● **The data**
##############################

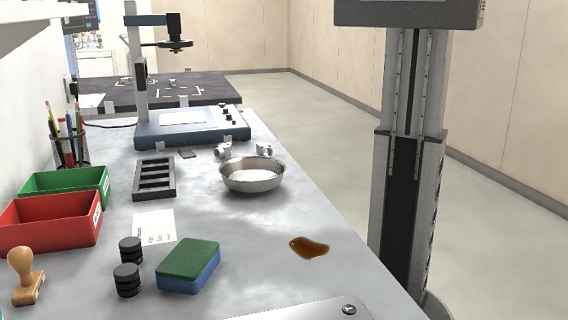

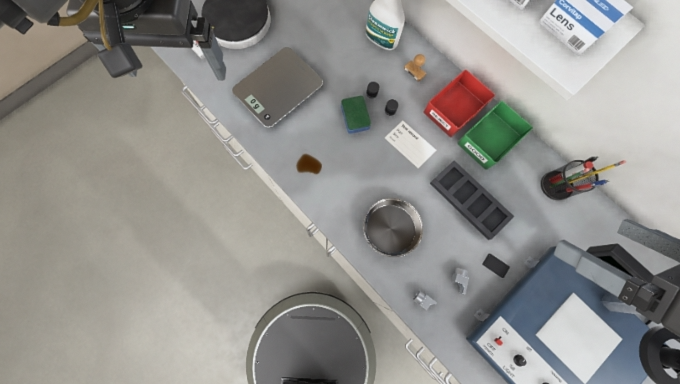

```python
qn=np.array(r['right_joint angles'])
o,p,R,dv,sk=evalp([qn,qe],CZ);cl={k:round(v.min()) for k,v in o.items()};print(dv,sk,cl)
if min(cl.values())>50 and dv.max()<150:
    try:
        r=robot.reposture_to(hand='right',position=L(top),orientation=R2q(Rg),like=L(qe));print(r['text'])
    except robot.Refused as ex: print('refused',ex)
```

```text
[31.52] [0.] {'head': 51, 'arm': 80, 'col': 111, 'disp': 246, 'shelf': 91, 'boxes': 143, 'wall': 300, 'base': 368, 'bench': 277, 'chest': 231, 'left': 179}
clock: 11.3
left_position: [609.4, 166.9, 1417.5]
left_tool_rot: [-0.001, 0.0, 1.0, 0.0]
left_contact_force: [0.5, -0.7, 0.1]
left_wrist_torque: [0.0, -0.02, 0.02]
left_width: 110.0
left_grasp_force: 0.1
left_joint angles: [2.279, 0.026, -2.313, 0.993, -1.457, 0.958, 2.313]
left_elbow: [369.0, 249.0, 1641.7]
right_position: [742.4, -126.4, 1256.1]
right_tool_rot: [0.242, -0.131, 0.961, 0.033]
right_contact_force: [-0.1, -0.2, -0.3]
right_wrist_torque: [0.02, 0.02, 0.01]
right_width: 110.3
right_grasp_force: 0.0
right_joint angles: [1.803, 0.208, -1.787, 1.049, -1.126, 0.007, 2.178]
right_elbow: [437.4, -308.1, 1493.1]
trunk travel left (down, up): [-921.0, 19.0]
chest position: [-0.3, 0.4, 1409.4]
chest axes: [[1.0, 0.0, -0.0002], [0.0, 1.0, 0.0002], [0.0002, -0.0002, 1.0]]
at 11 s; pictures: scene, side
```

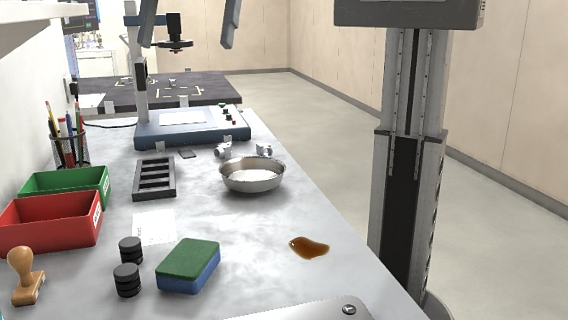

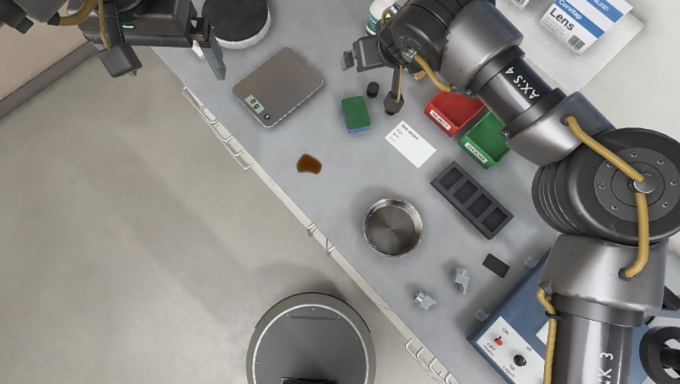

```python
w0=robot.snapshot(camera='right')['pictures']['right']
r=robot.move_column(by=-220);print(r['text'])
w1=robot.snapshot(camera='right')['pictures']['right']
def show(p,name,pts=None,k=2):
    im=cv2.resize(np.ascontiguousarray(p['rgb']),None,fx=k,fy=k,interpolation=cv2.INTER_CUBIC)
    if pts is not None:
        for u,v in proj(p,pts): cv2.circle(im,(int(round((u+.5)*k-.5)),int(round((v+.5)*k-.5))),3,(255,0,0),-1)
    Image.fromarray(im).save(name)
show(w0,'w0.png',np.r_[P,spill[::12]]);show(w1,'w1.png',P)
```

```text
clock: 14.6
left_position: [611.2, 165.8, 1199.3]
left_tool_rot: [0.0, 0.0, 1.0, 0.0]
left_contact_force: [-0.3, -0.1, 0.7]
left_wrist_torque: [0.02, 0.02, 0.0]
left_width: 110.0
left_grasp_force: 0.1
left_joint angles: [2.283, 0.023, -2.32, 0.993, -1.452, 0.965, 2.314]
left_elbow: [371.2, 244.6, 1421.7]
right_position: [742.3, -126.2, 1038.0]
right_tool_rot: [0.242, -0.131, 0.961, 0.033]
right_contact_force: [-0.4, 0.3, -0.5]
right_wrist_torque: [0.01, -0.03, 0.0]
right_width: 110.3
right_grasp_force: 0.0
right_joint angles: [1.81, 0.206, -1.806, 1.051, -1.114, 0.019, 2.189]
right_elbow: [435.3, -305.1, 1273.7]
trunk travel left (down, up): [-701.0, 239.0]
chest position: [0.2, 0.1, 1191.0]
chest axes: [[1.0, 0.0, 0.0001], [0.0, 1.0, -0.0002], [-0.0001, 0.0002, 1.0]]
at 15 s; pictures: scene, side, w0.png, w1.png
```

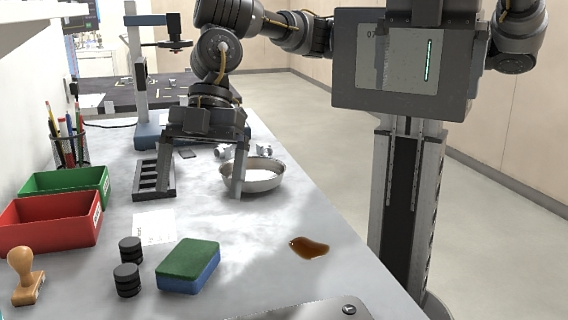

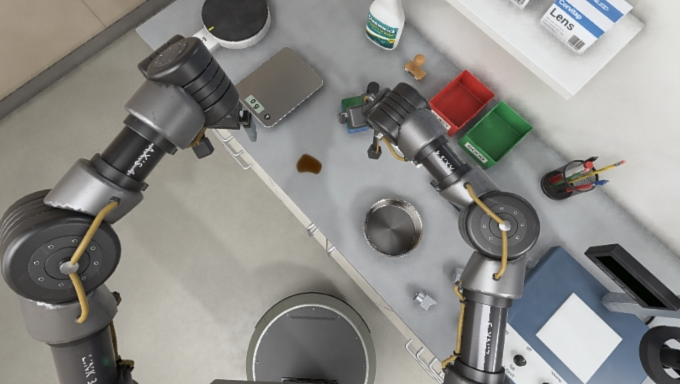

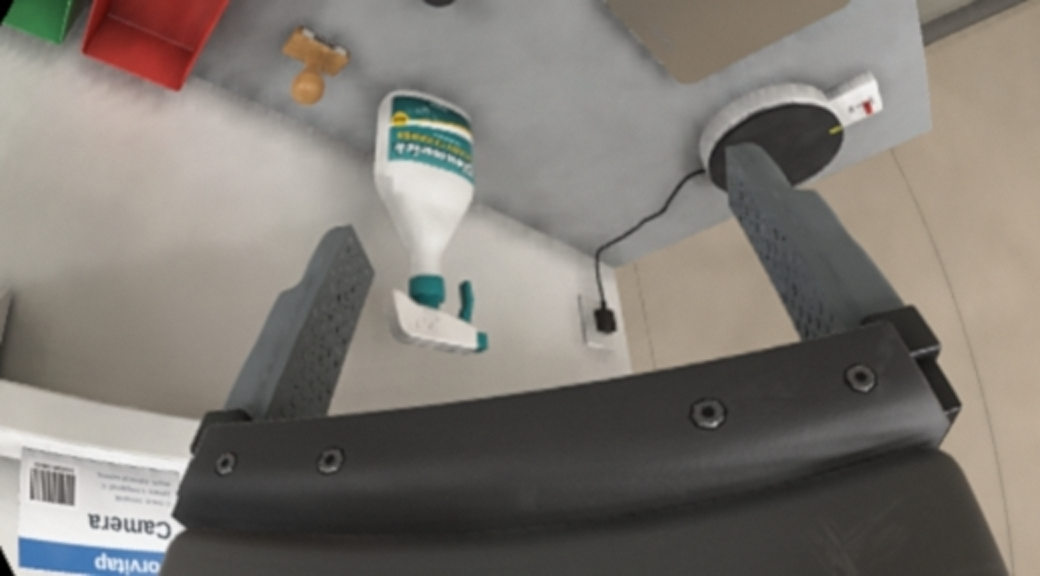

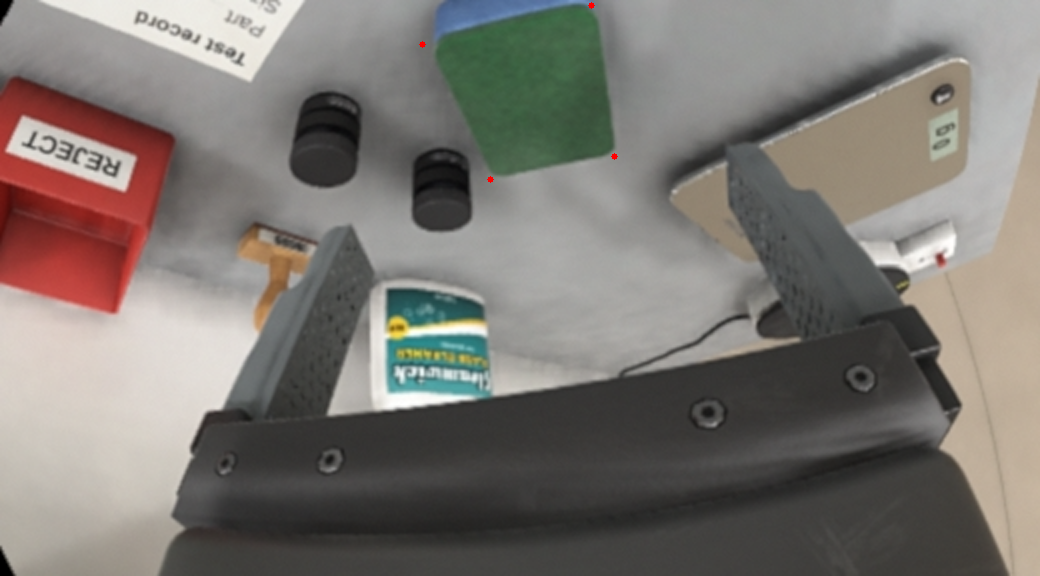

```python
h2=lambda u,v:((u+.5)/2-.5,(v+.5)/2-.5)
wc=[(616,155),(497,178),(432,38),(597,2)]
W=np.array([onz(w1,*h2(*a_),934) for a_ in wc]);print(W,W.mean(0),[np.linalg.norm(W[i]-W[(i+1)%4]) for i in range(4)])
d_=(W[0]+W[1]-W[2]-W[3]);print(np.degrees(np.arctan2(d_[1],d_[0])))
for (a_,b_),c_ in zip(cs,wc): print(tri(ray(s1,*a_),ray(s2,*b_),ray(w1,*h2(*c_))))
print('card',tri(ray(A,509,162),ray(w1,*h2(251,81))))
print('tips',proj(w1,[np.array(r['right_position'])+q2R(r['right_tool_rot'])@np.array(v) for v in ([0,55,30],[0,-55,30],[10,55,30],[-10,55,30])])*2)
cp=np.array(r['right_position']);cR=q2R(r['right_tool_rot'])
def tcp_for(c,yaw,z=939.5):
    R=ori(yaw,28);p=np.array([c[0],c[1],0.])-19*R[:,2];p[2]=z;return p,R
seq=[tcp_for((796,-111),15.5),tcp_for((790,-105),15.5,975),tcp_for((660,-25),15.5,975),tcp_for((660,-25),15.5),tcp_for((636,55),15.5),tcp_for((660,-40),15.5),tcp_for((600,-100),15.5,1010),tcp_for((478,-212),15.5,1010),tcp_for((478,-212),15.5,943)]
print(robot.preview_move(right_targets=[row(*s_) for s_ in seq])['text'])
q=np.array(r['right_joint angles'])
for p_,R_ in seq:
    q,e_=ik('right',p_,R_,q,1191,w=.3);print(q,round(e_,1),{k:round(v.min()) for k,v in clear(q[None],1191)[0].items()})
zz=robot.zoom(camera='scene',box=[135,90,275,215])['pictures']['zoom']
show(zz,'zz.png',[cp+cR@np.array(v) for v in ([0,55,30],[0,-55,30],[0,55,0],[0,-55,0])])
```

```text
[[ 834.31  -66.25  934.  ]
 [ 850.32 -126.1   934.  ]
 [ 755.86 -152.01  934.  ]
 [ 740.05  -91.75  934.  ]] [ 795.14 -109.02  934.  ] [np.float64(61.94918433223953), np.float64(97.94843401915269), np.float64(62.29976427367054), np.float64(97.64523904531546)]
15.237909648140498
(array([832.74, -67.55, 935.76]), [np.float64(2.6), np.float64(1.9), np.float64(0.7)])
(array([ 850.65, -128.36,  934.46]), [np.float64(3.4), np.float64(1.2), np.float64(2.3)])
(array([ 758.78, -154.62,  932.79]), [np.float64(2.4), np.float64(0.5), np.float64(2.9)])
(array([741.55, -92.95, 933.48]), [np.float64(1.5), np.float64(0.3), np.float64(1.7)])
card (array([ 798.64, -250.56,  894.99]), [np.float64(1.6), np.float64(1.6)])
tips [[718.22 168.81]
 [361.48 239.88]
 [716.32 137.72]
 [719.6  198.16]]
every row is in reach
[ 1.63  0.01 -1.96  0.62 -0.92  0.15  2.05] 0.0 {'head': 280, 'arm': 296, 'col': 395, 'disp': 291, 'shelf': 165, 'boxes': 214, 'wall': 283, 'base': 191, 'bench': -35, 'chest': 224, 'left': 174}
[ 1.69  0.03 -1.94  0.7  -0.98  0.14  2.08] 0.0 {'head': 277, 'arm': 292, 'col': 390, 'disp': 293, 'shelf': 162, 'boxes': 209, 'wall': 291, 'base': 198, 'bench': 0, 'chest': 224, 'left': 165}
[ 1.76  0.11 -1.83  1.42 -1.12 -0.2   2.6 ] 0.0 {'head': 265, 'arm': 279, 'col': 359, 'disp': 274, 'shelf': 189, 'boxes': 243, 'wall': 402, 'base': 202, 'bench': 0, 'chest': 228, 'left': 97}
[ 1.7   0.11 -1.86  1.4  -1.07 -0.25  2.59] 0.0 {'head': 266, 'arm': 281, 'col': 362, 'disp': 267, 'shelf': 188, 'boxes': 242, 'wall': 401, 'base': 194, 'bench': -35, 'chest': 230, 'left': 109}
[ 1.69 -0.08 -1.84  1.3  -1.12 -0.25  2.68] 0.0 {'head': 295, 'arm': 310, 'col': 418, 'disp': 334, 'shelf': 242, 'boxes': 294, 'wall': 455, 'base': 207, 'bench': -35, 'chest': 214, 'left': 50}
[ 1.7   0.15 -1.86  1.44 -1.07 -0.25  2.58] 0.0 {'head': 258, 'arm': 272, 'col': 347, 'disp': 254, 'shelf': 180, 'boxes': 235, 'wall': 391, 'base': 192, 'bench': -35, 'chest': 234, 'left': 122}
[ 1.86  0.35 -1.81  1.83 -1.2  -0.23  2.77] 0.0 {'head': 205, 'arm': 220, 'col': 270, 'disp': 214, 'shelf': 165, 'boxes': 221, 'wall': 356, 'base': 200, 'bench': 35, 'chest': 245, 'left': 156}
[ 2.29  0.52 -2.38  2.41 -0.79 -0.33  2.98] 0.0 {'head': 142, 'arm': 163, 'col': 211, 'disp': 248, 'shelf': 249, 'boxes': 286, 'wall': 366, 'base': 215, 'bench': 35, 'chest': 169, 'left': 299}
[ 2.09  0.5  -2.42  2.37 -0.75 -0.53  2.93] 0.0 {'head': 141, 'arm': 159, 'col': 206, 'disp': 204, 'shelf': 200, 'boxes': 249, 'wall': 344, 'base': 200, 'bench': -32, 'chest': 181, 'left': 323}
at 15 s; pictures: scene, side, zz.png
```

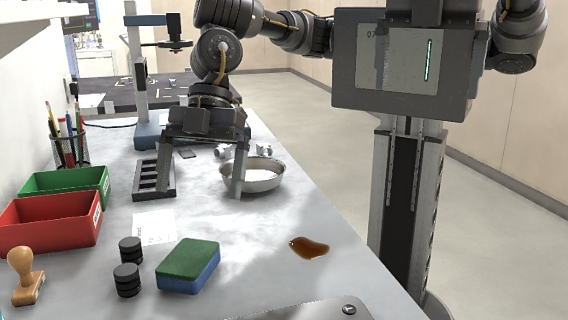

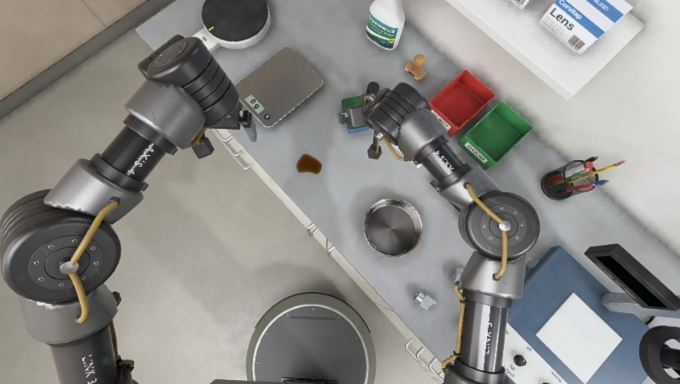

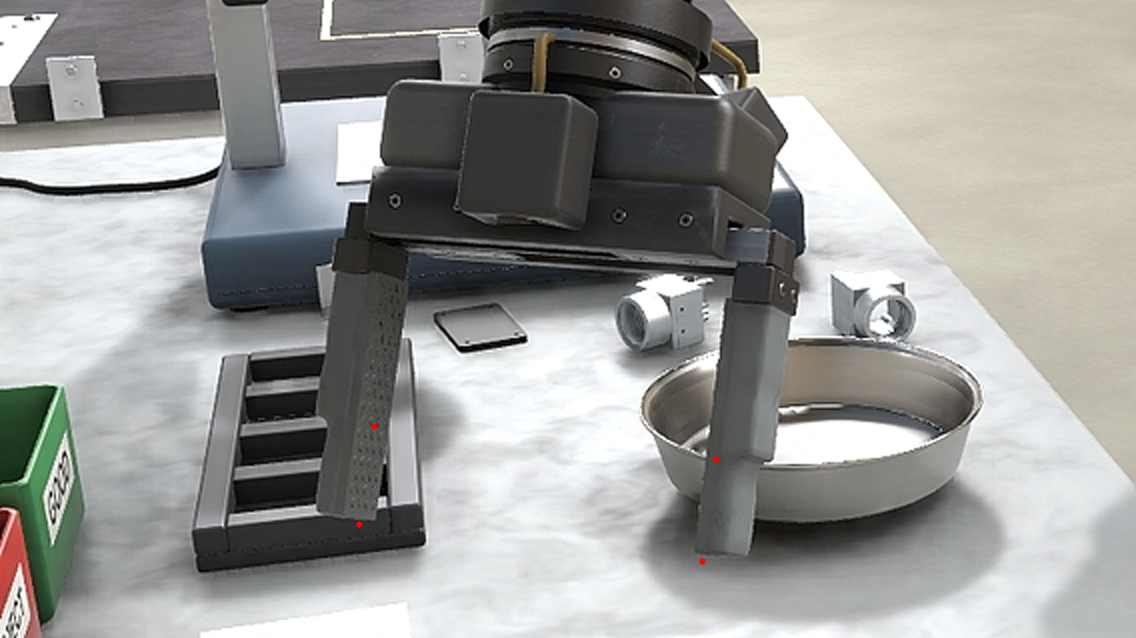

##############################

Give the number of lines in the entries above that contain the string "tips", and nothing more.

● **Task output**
2